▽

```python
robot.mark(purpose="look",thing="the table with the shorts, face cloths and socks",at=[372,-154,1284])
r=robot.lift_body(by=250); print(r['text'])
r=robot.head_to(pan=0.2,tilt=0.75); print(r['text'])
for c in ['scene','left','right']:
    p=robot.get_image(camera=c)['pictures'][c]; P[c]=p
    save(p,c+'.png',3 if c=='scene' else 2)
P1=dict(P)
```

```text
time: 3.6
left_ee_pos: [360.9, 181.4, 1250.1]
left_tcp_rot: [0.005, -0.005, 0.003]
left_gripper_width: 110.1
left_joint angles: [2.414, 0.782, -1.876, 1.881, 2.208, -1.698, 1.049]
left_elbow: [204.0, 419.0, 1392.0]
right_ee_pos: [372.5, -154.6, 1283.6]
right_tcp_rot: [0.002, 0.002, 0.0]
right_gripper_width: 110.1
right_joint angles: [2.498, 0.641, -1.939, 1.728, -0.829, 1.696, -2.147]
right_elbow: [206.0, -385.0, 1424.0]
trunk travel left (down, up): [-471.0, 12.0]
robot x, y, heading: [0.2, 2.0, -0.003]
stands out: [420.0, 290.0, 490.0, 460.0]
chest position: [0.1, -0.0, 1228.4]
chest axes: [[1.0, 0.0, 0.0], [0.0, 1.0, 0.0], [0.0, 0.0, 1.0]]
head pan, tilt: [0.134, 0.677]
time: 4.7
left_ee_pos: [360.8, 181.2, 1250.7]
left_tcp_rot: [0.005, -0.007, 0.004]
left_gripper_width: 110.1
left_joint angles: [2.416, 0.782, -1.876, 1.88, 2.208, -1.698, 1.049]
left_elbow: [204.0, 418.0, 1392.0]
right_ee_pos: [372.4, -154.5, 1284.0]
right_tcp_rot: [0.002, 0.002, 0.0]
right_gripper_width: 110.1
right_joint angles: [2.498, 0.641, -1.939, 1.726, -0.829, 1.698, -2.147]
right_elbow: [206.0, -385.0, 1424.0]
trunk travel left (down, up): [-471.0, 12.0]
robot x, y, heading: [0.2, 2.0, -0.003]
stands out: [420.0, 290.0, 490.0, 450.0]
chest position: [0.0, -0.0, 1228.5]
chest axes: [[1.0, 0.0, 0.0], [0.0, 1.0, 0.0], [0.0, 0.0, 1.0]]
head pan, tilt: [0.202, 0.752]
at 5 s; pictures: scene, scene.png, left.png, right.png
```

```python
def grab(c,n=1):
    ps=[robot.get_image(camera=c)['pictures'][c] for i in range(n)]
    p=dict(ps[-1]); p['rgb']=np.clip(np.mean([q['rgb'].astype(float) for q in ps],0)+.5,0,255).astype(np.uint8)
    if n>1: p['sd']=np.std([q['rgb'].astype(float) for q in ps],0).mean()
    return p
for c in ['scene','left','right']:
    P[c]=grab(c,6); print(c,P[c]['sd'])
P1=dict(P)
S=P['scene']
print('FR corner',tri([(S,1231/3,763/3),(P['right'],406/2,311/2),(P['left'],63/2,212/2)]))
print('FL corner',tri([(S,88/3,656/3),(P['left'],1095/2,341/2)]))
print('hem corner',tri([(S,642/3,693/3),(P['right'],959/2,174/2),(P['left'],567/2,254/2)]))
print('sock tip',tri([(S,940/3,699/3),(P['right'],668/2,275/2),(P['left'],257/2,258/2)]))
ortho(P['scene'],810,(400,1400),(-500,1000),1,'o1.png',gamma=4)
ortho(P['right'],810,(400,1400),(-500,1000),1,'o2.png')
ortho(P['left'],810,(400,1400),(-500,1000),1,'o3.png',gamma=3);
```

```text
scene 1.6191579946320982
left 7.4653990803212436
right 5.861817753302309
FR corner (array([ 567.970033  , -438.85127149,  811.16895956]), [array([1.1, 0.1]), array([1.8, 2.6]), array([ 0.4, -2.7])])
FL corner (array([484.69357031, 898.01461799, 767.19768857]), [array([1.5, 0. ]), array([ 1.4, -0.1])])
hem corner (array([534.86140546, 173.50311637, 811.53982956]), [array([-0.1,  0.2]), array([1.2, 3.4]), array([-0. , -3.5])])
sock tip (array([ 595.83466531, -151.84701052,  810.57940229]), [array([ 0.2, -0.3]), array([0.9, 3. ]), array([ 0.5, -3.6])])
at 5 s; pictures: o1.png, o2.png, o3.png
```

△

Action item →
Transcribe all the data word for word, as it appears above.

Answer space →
```python
robot.mark(purpose="look",thing="the table with the shorts, face cloths and socks",at=[372,-154,1284])
r=robot.lift_body(by=250); print(r['text'])
r=robot.head_to(pan=0.2,tilt=0.75); print(r['text'])
for c in ['scene','left','right']:
    p=robot.get_image(camera=c)['pictures'][c]; P[c]=p
    save(p,c+'.png',3 if c=='scene' else 2)
P1=dict(P)
```

```text
time: 3.6
left_ee_pos: [360.9, 181.4, 1250.1]
left_tcp_rot: [0.005, -0.005, 0.003]
left_gripper_width: 110.1
left_joint angles: [2.414, 0.782, -1.876, 1.881, 2.208, -1.698, 1.049]
left_elbow: [204.0, 419.0, 1392.0]
right_ee_pos: [372.5, -154.6, 1283.6]
right_tcp_rot: [0.002, 0.002, 0.0]
right_gripper_width: 110.1
right_joint angles: [2.498, 0.641, -1.939, 1.728, -0.829, 1.696, -2.147]
right_elbow: [206.0, -385.0, 1424.0]
trunk travel left (down, up): [-471.0, 12.0]
robot x, y, heading: [0.2, 2.0, -0.003]
stands out: [420.0, 290.0, 490.0, 460.0]
chest position: [0.1, -0.0, 1228.4]
chest axes: [[1.0, 0.0, 0.0], [0.0, 1.0, 0.0], [0.0, 0.0, 1.0]]
head pan, tilt: [0.134, 0.677]
time: 4.7
left_ee_pos: [360.8, 181.2, 1250.7]
left_tcp_rot: [0.005, -0.007, 0.004]
left_gripper_width: 110.1
left_joint angles: [2.416, 0.782, -1.876, 1.88, 2.208, -1.698, 1.049]
left_elbow: [204.0, 418.0, 1392.0]
right_ee_pos: [372.4, -154.5, 1284.0]
right_tcp_rot: [0.002, 0.002, 0.0]
right_gripper_width: 110.1
right_joint angles: [2.498, 0.641, -1.939, 1.726, -0.829, 1.698, -2.147]
right_elbow: [206.0, -385.0, 1424.0]
trunk travel left (down, up): [-471.0, 12.0]
robot x, y, heading: [0.2, 2.0, -0.003]
stands out: [420.0, 290.0, 490.0, 450.0]
chest position: [0.0, -0.0, 1228.5]
chest axes: [[1.0, 0.0, 0.0], [0.0, 1.0, 0.0], [0.0, 0.0, 1.0]]
head pan, tilt: [0.202, 0.752]
at 5 s; pictures: scene, scene.png, left.png, right.png
```

```python
def grab(c,n=1):
    ps=[robot.get_image(camera=c)['pictures'][c] for i in range(n)]
    p=dict(ps[-1]); p['rgb']=np.clip(np.mean([q['rgb'].astype(float) for q in ps],0)+.5,0,255).astype(np.uint8)
    if n>1: p['sd']=np.std([q['rgb'].astype(float) for q in ps],0).mean()
    return p
for c in ['scene','left','right']:
    P[c]=grab(c,6); print(c,P[c]['sd'])
P1=dict(P)
S=P['scene']
print('FR corner',tri([(S,1231/3,763/3),(P['right'],406/2,311/2),(P['left'],63/2,212/2)]))
print('FL corner',tri([(S,88/3,656/3),(P['left'],1095/2,341/2)]))
print('hem corner',tri([(S,642/3,693/3),(P['right'],959/2,174/2),(P['left'],567/2,254/2)]))
print('sock tip',tri([(S,940/3,699/3),(P['right'],668/2,275/2),(P['left'],257/2,258/2)]))
ortho(P['scene'],810,(400,1400),(-500,1000),1,'o1.png',gamma=4)
ortho(P['right'],810,(400,1400),(-500,1000),1,'o2.png')
ortho(P['left'],810,(400,1400),(-500,1000),1,'o3.png',gamma=3);
```

```text
scene 1.6191579946320982
left 7.4653990803212436
right 5.861817753302309
FR corner (array([ 567.970033  , -438.85127149,  811.16895956]), [array([1.1, 0.1]), array([1.8, 2.6]), array([ 0.4, -2.7])])
FL corner (array([484.69357031, 898.01461799, 767.19768857]), [array([1.5, 0. ]), array([ 1.4, -0.1])])
hem corner (array([534.86140546, 173.50311637, 811.53982956]), [array([-0.1,  0.2]), array([1.2, 3.4]), array([-0. , -3.5])])
sock tip (array([ 595.83466531, -151.84701052,  810.57940229]), [array([ 0.2, -0.3]), array([0.9, 3. ]), array([ 0.5, -3.6])])
at 5 s; pictures: o1.png, o2.png, o3.png
```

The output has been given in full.